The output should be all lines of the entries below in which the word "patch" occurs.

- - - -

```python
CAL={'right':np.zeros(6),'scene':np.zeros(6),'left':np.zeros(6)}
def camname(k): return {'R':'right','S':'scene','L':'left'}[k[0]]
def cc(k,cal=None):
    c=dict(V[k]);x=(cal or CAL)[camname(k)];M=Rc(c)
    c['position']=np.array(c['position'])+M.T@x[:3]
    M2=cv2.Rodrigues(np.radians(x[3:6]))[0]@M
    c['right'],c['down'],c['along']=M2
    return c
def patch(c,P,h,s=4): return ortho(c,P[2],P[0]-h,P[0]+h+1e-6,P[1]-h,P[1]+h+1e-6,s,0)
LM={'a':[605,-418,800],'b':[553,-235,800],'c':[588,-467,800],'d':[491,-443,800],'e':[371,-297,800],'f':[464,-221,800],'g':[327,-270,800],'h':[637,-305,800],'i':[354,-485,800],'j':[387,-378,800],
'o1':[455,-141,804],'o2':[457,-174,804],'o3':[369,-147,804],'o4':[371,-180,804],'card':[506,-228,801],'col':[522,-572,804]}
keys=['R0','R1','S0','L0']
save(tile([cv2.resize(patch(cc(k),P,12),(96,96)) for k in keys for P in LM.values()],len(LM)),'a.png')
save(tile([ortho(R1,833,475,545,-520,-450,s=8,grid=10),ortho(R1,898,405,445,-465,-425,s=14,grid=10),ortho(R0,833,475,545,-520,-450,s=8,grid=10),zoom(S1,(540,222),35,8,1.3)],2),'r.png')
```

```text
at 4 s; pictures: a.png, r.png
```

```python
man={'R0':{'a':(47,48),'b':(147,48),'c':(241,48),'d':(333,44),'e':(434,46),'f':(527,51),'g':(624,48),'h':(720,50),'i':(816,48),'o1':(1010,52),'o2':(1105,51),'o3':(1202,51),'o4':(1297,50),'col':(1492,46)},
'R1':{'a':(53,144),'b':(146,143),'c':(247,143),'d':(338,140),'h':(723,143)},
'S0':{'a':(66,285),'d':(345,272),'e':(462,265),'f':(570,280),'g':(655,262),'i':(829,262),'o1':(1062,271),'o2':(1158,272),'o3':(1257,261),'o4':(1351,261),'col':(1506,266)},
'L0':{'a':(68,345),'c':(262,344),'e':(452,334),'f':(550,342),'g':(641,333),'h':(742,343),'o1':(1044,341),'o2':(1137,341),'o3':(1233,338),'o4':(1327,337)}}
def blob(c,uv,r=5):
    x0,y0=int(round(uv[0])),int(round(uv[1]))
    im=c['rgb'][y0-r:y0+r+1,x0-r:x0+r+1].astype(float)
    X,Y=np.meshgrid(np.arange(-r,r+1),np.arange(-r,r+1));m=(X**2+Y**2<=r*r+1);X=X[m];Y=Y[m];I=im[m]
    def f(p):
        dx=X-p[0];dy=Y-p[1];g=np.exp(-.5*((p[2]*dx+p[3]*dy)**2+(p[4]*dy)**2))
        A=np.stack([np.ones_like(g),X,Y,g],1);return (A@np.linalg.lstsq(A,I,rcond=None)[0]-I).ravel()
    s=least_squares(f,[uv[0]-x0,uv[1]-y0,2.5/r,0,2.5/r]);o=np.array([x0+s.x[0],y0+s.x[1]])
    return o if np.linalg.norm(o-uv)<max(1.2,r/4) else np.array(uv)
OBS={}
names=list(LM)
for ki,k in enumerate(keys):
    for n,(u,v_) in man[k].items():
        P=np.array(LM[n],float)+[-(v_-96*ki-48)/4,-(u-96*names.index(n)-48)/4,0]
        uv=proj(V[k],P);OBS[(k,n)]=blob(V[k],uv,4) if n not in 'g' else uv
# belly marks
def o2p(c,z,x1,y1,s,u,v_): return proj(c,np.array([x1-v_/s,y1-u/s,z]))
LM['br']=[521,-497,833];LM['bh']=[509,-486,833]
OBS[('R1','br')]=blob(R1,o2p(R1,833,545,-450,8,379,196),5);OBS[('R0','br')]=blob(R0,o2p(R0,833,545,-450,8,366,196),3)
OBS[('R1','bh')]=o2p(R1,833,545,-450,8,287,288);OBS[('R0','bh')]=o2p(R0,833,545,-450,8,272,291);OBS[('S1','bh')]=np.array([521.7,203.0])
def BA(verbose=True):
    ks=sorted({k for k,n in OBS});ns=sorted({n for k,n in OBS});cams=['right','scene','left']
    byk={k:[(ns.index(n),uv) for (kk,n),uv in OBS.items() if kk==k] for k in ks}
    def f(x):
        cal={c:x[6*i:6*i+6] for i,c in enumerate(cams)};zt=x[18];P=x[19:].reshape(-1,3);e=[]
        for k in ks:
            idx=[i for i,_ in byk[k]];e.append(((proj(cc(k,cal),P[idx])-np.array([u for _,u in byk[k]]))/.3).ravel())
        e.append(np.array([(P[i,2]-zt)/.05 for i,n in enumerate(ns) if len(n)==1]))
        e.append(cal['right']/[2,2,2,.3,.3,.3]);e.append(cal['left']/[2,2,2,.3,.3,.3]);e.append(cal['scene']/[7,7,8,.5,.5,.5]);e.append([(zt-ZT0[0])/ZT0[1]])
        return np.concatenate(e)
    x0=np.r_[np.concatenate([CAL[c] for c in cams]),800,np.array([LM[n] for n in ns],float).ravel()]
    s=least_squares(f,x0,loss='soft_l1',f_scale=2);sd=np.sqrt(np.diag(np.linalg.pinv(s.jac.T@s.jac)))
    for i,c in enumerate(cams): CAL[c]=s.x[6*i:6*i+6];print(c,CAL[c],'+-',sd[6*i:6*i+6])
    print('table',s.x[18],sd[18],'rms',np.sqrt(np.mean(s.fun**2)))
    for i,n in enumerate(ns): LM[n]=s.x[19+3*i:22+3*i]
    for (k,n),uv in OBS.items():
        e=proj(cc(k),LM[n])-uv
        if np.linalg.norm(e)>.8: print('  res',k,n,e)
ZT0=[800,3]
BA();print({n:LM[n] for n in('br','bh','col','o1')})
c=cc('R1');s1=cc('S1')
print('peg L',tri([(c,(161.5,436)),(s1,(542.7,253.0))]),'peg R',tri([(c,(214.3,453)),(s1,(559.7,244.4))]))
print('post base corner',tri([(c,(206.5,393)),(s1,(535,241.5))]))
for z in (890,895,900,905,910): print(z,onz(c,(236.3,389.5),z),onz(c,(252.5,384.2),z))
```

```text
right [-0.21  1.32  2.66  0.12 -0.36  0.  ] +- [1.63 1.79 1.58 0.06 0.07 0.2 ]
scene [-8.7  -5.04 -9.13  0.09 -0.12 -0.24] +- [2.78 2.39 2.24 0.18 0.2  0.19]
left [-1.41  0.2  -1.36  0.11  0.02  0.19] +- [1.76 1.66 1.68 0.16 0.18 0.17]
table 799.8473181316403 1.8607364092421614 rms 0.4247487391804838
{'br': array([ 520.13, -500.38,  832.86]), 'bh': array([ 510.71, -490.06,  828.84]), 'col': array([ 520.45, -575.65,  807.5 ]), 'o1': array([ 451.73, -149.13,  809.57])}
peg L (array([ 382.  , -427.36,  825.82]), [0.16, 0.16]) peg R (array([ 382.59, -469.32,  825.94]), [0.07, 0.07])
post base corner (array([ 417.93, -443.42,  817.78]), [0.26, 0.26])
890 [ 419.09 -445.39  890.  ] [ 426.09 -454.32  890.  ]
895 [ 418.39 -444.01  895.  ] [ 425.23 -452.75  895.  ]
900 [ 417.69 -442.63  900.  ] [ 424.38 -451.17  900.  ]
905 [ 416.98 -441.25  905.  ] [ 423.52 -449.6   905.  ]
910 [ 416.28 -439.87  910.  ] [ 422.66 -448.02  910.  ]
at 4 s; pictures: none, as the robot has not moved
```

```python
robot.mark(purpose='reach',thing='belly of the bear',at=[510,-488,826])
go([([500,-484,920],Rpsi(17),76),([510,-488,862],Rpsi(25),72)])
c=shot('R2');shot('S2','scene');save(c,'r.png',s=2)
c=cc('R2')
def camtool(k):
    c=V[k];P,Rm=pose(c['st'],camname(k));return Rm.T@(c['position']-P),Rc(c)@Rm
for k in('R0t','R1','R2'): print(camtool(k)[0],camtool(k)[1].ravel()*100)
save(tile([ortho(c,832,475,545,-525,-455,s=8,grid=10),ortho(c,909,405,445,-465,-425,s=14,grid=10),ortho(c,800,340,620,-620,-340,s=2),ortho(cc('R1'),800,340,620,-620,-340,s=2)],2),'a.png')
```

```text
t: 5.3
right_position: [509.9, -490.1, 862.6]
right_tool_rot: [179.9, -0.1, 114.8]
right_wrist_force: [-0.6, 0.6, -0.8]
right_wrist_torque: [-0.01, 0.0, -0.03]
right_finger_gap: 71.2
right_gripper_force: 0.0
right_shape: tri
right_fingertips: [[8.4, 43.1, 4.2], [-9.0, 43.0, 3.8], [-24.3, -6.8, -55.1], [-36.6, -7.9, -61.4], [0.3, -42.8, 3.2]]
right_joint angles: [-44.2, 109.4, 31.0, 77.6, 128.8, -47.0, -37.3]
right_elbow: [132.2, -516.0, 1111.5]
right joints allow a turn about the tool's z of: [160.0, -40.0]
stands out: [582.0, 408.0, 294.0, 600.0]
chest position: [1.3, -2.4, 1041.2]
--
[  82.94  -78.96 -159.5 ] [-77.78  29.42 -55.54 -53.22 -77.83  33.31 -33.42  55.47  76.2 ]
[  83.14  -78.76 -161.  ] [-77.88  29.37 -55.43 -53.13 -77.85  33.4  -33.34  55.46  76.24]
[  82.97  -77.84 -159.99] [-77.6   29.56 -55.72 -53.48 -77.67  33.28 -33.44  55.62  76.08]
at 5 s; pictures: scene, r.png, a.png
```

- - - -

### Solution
def patch(c,P,h,s=4): return ortho(c,P[2],P[0]-h,P[0]+h+1e-6,P[1]-h,P[1]+h+1e-6,s,0)
save(tile([cv2.resize(patch(cc(k),P,12),(96,96)) for k in keys for P in LM.values()],len(LM)),'a.png')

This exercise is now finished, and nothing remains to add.